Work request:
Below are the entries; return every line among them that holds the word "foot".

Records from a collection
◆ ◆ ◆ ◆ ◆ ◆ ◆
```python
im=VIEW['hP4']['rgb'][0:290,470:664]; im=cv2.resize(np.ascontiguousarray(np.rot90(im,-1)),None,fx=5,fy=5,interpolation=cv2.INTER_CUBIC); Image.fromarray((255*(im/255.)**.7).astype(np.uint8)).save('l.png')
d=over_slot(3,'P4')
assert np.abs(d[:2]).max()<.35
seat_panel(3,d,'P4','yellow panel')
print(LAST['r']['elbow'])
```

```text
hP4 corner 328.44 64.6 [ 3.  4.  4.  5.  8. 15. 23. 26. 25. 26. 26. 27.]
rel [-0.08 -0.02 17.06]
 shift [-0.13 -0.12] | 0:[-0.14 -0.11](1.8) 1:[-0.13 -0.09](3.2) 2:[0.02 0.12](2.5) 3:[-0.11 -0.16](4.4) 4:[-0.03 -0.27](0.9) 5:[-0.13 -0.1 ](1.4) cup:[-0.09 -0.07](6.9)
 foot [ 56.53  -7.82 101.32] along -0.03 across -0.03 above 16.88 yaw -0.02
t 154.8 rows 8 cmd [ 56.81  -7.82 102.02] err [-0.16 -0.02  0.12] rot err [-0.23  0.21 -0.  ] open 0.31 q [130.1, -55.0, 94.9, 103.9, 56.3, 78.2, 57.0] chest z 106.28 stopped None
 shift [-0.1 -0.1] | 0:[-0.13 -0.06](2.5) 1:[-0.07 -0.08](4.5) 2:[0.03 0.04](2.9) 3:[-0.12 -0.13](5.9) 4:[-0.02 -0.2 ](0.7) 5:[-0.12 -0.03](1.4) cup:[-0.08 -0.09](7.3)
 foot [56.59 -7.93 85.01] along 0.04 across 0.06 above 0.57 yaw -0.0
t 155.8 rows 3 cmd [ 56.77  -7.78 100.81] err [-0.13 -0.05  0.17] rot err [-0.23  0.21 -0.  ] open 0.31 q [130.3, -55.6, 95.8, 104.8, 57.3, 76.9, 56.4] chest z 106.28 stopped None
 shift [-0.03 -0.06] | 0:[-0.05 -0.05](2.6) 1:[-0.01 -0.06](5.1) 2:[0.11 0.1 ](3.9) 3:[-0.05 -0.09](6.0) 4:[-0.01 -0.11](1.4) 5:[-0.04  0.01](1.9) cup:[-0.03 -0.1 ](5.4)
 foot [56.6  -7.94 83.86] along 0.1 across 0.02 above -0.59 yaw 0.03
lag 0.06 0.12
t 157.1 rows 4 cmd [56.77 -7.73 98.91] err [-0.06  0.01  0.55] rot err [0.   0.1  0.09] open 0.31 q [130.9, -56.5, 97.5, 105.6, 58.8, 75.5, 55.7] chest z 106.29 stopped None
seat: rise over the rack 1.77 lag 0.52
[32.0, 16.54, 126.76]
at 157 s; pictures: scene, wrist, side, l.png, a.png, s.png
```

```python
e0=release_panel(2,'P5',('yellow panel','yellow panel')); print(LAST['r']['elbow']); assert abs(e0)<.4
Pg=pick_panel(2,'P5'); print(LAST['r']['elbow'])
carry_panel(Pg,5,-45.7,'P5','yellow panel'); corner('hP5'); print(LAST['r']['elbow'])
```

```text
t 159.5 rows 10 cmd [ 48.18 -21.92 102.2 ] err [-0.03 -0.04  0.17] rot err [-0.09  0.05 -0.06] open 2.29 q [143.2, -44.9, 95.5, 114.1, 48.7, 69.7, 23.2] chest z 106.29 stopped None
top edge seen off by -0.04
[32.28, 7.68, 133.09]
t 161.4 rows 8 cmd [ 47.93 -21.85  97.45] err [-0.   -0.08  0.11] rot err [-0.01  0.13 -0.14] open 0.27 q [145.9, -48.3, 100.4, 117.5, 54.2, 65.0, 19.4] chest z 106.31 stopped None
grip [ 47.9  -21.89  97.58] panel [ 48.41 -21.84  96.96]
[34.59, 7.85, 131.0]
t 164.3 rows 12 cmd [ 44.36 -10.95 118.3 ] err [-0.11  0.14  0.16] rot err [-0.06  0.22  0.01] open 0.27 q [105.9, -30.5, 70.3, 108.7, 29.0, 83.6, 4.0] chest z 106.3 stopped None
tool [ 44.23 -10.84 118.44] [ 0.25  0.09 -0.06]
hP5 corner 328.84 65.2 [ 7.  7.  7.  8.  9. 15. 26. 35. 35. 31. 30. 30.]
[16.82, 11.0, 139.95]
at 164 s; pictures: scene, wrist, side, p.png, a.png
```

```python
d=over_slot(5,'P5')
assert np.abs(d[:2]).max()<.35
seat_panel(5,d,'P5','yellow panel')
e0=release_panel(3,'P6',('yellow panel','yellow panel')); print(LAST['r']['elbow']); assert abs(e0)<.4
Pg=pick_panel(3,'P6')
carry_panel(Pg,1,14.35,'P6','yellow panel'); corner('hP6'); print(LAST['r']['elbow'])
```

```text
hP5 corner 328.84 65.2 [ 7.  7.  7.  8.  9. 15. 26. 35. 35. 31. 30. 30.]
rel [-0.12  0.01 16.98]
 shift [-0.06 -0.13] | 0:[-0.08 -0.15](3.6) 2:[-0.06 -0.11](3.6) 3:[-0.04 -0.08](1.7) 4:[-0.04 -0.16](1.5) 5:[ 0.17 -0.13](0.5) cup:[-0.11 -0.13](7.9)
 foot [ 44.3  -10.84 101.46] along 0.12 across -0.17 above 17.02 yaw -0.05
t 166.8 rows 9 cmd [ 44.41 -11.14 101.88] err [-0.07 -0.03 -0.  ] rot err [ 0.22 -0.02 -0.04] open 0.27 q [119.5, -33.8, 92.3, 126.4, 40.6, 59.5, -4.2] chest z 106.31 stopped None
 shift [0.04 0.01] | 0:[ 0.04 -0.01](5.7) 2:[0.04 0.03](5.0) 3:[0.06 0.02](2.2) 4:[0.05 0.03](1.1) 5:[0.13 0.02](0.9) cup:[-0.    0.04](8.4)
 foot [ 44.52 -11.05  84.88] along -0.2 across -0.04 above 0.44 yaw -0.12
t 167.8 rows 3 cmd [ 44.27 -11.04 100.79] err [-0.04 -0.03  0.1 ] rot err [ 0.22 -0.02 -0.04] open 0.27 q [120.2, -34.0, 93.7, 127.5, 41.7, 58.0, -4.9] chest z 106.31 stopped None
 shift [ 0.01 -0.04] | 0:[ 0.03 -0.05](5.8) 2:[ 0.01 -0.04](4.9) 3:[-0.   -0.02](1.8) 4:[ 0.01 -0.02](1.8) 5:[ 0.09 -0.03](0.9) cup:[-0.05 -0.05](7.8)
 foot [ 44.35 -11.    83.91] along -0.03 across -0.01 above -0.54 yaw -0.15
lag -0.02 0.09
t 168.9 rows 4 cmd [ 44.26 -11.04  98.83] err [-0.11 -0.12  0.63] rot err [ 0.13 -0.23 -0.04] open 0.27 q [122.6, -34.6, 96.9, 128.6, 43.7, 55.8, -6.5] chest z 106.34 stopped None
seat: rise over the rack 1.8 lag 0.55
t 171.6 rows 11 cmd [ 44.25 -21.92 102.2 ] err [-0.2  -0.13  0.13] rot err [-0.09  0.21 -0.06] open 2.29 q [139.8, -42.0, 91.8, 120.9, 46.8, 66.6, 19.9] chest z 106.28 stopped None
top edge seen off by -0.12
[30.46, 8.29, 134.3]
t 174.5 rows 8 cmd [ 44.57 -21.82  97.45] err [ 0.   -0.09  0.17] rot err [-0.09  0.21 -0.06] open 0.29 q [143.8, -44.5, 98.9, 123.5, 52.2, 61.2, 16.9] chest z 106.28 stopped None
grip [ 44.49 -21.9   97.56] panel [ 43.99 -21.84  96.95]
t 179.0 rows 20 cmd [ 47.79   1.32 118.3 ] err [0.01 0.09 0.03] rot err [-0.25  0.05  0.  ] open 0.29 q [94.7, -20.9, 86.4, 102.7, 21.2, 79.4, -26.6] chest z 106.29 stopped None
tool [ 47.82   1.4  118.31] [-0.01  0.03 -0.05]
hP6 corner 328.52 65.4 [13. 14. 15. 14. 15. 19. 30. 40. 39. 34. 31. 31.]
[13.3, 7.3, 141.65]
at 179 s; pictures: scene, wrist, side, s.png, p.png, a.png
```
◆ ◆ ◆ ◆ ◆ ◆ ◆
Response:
 foot [ 56.53  -7.82 101.32] along -0.03 across -0.03 above 16.88 yaw -0.02
 foot [56.59 -7.93 85.01] along 0.04 across 0.06 above 0.57 yaw -0.0
 foot [56.6  -7.94 83.86] along 0.1 across 0.02 above -0.59 yaw 0.03
 foot [ 44.3  -10.84 101.46] along 0.12 across -0.17 above 17.02 yaw -0.05
 foot [ 44.52 -11.05  84.88] along -0.2 across -0.04 above 0.44 yaw -0.12
 foot [ 44.35 -11.    83.91] along -0.03 across -0.01 above -0.54 yaw -0.15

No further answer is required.